We also deal with people who fall into two categories. Some have called us as they are oppressed by something they can’t explain. Then there are those who believe they are possessed by a demon but, in my experience, if they have the self-insight to seek help from the Church, they usually aren’t. 

I am yet to come across someone in need of a dramatic exorcism like the kind you see in a film. 

While I’m open to the idea that there are cases like this, I believe they’re exceedingly rare.

There is quite a lot of overlap with mental health conditions, including schizophrenia, which is why we work closely with medical professionals. 

There are three signs that people really are possessed: preternatural strength; preternatural knowledge; and knowledge of languages they never learnt to speak. 

So, if you were called to a stranger who knew your deepest darkest secrets, attempted to throw the dining table at you, and then suddenly spoke in, say, Arabic, there would be a good chance. 

That’s the only time you would perform a major exorcism, using a special prayer handed to us by the bishop.

We always work in pairs. Wherever possible, I take the local vicar along with me to deal with a report of paranormal activity. I have a phone conversation with the person who has reported it. 

Then we visit in person. 

Almost always, I bless holy water, sprinkle it on the walls, and say a prayer for God’s presence to come into the building. Then we say the Lord’s prayer together. Usually that works.
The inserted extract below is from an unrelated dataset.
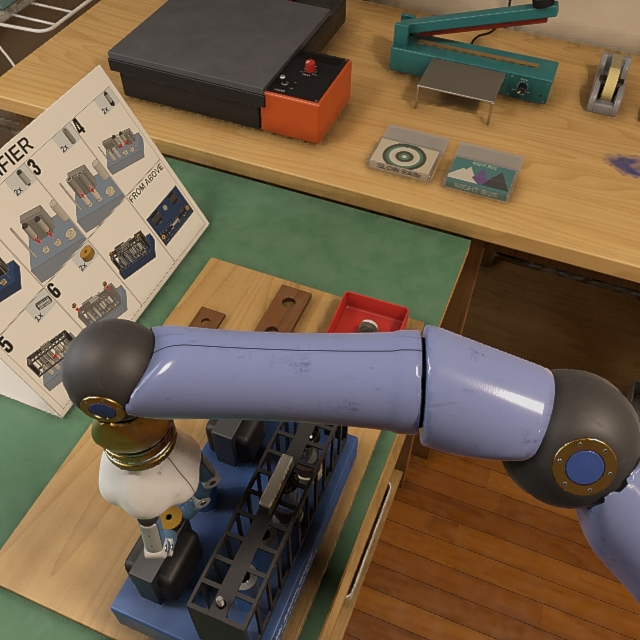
I’m not in the business of trying to explain the unexplainable, but I have seen enough to be open to the idea that places really can be haunted. 

My job is to pray, and always to reassure people. It’s not like a scientific experiment where you can control the variables; you just have to deal with situations as you find them. 

I have come across buildings that have changed dramatically once the “exorcism” is complete: you could feel the temperature rising, like someone was turning the lights up. It was just astonishing. 

In other cases, it’s more of a psychological effect – people feel reassured and freed from whatever it was that was haunting them. 

There is a lot of evil in our world, but I fully believe that good will triumph eventually.